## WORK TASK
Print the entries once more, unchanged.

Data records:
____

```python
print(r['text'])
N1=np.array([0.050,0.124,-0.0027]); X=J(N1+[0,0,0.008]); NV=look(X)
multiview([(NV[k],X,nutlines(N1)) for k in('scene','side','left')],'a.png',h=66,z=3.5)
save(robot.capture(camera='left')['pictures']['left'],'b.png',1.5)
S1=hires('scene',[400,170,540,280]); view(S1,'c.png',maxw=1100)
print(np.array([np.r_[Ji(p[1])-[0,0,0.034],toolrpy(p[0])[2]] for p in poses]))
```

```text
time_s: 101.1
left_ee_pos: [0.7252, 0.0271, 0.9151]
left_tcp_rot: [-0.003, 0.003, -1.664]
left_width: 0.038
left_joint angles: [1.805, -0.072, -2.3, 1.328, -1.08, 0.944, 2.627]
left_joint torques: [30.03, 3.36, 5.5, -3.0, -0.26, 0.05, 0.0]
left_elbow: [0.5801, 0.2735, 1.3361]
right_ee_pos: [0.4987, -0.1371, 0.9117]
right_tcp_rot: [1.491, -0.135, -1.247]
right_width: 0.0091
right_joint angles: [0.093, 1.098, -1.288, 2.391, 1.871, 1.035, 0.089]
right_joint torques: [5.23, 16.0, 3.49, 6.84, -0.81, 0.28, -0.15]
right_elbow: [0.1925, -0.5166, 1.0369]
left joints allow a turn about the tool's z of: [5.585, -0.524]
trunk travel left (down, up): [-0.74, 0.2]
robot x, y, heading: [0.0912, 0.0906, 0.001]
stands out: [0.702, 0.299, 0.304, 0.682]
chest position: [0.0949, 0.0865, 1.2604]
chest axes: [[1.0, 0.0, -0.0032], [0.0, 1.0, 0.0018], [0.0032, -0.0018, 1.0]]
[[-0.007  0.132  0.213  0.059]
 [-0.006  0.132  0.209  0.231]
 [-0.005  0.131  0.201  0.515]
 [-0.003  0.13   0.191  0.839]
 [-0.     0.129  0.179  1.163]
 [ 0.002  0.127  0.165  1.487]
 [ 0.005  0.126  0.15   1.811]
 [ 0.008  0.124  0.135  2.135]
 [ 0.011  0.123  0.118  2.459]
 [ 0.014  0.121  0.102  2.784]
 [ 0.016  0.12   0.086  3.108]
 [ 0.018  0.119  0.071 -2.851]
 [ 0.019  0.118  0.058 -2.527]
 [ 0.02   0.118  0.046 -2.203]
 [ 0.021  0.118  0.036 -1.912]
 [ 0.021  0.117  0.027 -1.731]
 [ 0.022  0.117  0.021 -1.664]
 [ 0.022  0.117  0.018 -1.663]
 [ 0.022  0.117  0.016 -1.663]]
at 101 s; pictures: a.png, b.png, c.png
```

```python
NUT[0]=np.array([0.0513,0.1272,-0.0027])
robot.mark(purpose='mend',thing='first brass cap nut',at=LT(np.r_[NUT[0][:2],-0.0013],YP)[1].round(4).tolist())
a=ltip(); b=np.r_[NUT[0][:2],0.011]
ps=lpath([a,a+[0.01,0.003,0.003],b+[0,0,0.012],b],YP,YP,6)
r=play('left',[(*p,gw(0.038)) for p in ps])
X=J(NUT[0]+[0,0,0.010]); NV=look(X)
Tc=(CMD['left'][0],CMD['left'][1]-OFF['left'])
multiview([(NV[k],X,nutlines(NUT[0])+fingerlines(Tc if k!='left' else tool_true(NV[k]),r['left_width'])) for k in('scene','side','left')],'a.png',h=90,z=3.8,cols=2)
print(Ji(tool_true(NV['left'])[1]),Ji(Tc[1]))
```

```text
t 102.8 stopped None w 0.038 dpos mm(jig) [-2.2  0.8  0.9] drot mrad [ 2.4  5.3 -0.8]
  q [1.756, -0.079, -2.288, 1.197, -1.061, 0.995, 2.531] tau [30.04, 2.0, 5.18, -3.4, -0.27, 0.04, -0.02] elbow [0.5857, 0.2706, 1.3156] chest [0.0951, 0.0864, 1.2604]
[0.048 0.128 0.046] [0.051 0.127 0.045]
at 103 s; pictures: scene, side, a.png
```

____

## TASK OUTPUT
```python
print(r['text'])
N1=np.array([0.050,0.124,-0.0027]); X=J(N1+[0,0,0.008]); NV=look(X)
multiview([(NV[k],X,nutlines(N1)) for k in('scene','side','left')],'a.png',h=66,z=3.5)
save(robot.capture(camera='left')['pictures']['left'],'b.png',1.5)
S1=hires('scene',[400,170,540,280]); view(S1,'c.png',maxw=1100)
print(np.array([np.r_[Ji(p[1])-[0,0,0.034],toolrpy(p[0])[2]] for p in poses]))
```

```text
time_s: 101.1
left_ee_pos: [0.7252, 0.0271, 0.9151]
left_tcp_rot: [-0.003, 0.003, -1.664]
left_width: 0.038
left_joint angles: [1.805, -0.072, -2.3, 1.328, -1.08, 0.944, 2.627]
left_joint torques: [30.03, 3.36, 5.5, -3.0, -0.26, 0.05, 0.0]
left_elbow: [0.5801, 0.2735, 1.3361]
right_ee_pos: [0.4987, -0.1371, 0.9117]
right_tcp_rot: [1.491, -0.135, -1.247]
right_width: 0.0091
right_joint angles: [0.093, 1.098, -1.288, 2.391, 1.871, 1.035, 0.089]
right_joint torques: [5.23, 16.0, 3.49, 6.84, -0.81, 0.28, -0.15]
right_elbow: [0.1925, -0.5166, 1.0369]
left joints allow a turn about the tool's z of: [5.585, -0.524]
trunk travel left (down, up): [-0.74, 0.2]
robot x, y, heading: [0.0912, 0.0906, 0.001]
stands out: [0.702, 0.299, 0.304, 0.682]
chest position: [0.0949, 0.0865, 1.2604]
chest axes: [[1.0, 0.0, -0.0032], [0.0, 1.0, 0.0018], [0.0032, -0.0018, 1.0]]
[[-0.007  0.132  0.213  0.059]
 [-0.006  0.132  0.209  0.231]
 [-0.005  0.131  0.201  0.515]
 [-0.003  0.13   0.191  0.839]
 [-0.     0.129  0.179  1.163]
 [ 0.002  0.127  0.165  1.487]
 [ 0.005  0.126  0.15   1.811]
 [ 0.008  0.124  0.135  2.135]
 [ 0.011  0.123  0.118  2.459]
 [ 0.014  0.121  0.102  2.784]
 [ 0.016  0.12   0.086  3.108]
 [ 0.018  0.119  0.071 -2.851]
 [ 0.019  0.118  0.058 -2.527]
 [ 0.02   0.118  0.046 -2.203]
 [ 0.021  0.118  0.036 -1.912]
 [ 0.021  0.117  0.027 -1.731]
 [ 0.022  0.117  0.021 -1.664]
 [ 0.022  0.117  0.018 -1.663]
 [ 0.022  0.117  0.016 -1.663]]
at 101 s; pictures: a.png, b.png, c.png
```

```python
NUT[0]=np.array([0.0513,0.1272,-0.0027])
robot.mark(purpose='mend',thing='first brass cap nut',at=LT(np.r_[NUT[0][:2],-0.0013],YP)[1].round(4).tolist())
a=ltip(); b=np.r_[NUT[0][:2],0.011]
ps=lpath([a,a+[0.01,0.003,0.003],b+[0,0,0.012],b],YP,YP,6)
r=play('left',[(*p,gw(0.038)) for p in ps])
X=J(NUT[0]+[0,0,0.010]); NV=look(X)
Tc=(CMD['left'][0],CMD['left'][1]-OFF['left'])
multiview([(NV[k],X,nutlines(NUT[0])+fingerlines(Tc if k!='left' else tool_true(NV[k]),r['left_width'])) for k in('scene','side','left')],'a.png',h=90,z=3.8,cols=2)
print(Ji(tool_true(NV['left'])[1]),Ji(Tc[1]))
```

```text
t 102.8 stopped None w 0.038 dpos mm(jig) [-2.2  0.8  0.9] drot mrad [ 2.4  5.3 -0.8]
  q [1.756, -0.079, -2.288, 1.197, -1.061, 0.995, 2.531] tau [30.04, 2.0, 5.18, -3.4, -0.27, 0.04, -0.02] elbow [0.5857, 0.2706, 1.3156] chest [0.0951, 0.0864, 1.2604]
[0.048 0.128 0.046] [0.051 0.127 0.045]
at 103 s; pictures: scene, side, a.png
```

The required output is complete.